Macau Jockey Club
- Founded: 1980 (as Macau Trotting Club)
- Defunct: April 1, 2024
- Headquarters: Macau
- Key people: Dr. Stanley Ho, Chairman Angela Leong On Kei, Vice Chairman and Executive Director
- Products: Betting, sports
- Number of employees: 2,500
- Website: www.mjc.mo

= Macau Jockey Club =

Horse racing and betting company in Macau, China

The Macau Jockey Club (MJC; 澳門賽馬會 (澳门赛马会, ou3 mun4*2 coi3 maa5 wui6*2, Àomén Sàimǎhuì), Portuguese: Jockey Clube de Macau) was an organization providing horse racing and betting entertainment in Macau, China. At its peak, the club was one of the largest private employers in Macau with around 1,400 employees and around 1,100 part-timers.

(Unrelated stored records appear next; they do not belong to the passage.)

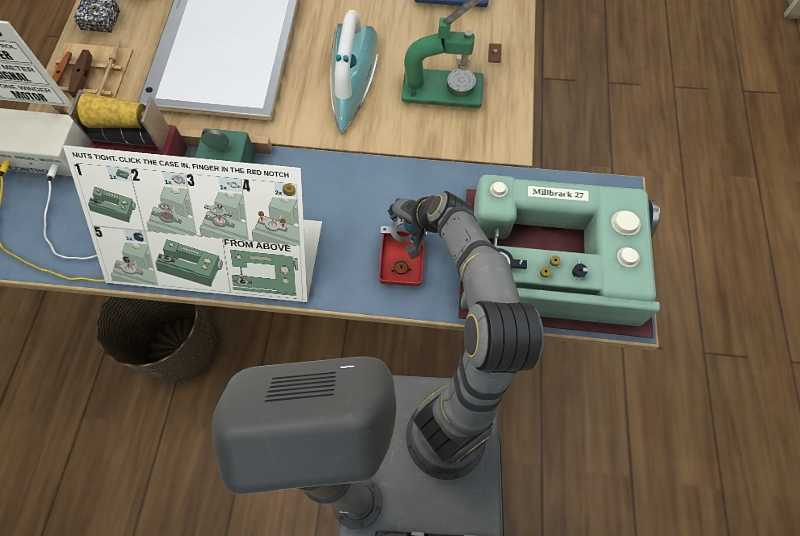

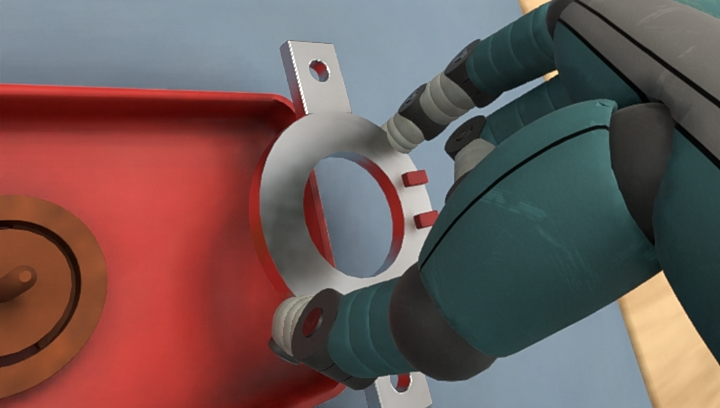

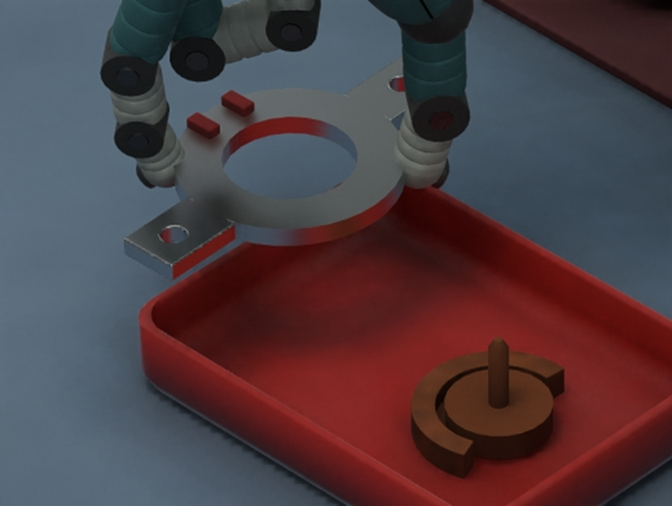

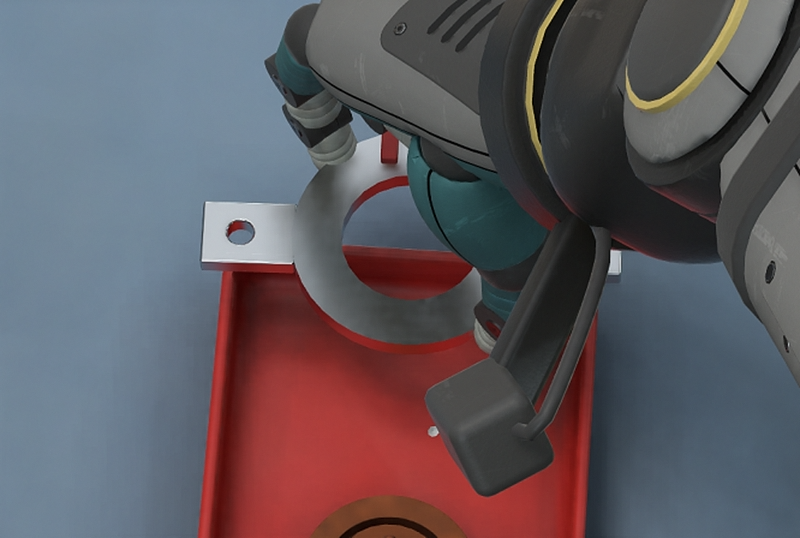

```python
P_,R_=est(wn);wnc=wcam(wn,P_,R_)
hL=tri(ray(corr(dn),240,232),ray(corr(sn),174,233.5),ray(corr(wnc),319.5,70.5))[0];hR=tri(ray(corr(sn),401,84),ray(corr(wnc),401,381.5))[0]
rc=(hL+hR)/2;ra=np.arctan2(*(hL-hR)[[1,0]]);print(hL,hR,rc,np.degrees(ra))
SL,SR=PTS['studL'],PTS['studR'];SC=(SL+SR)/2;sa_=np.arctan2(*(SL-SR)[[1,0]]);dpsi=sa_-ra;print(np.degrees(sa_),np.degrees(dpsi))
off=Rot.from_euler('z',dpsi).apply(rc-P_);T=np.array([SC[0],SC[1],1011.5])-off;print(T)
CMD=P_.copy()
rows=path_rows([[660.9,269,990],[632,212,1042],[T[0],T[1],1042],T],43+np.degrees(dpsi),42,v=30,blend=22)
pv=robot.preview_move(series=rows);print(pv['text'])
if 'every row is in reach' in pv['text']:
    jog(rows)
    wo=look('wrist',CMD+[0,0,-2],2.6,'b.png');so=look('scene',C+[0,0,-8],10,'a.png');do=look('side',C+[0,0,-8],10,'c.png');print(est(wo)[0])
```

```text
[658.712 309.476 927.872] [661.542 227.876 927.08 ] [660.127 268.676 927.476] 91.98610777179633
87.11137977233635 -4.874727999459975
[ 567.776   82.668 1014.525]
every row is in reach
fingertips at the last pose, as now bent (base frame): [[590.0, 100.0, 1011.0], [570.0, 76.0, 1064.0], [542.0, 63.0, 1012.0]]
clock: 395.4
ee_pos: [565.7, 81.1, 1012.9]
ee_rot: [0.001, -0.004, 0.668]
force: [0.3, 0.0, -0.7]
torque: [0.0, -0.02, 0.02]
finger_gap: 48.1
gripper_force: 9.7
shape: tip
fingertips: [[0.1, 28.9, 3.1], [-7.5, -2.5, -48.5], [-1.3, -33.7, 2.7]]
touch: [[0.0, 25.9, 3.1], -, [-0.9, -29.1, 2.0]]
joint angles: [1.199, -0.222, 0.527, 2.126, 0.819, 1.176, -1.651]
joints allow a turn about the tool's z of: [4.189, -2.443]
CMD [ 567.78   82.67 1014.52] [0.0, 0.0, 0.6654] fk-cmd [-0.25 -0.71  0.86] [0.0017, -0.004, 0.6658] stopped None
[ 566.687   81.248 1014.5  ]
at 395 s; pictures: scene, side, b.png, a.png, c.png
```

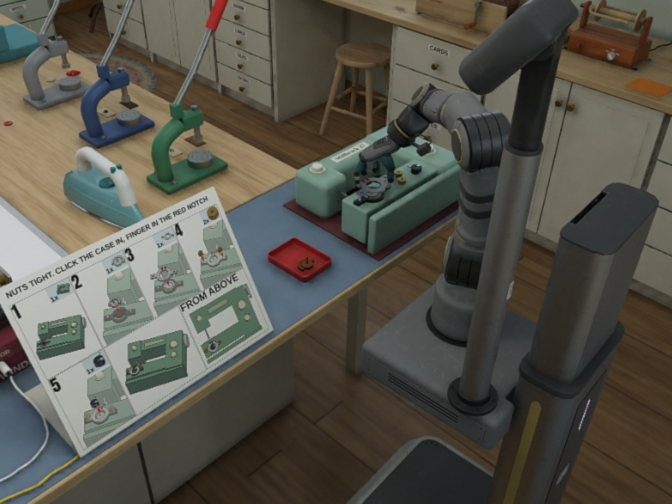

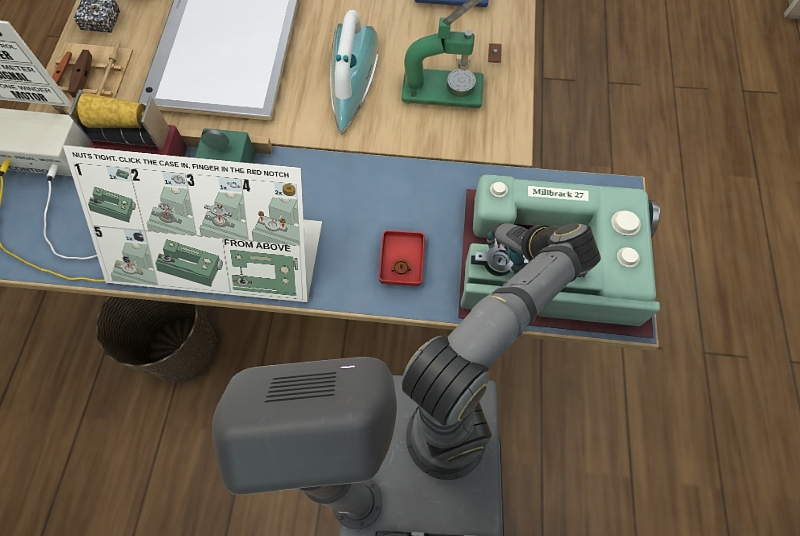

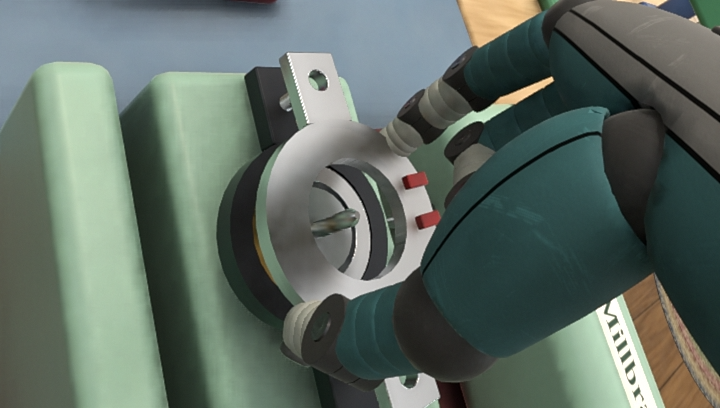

The Macau Jockey Club ceased operation on April 1, 2024, with the final meeting held at Taipa Racecourse two days earlier on March 30, 2024.

==History==
The club began as the Macau Trotting Club in 1980 in an attempt to introduce harness racing in Asia, but it was not a popular sporting event and gave way to the formation of the current thoroughbred racing club in 1989.

The Macau Jockey Club ceased operation on April 1, 2024. Plummeting wagering turnover and a substantial reduction in the horse population meant that the Club was no longer economically viable. The Macau Jockey Club halted its operations six months before its close partner, the Singapore Turf Club, was also due to close its doors.

==Taipa Racecourse==

The Macau Jockey Club had one track on Taipa converted from the old trotting track. The old track is now the 1400 m inner sand track and the 1600 m newer outer track is turf. The track has a grandstand seating area for 15000 spectators and Race Complex for 3000.

The main stables at the MJC can house 1183 horses, 60 at a quarantine stable and 28 at spelling stables. The track has an equine hospital to handle minor care to surgery.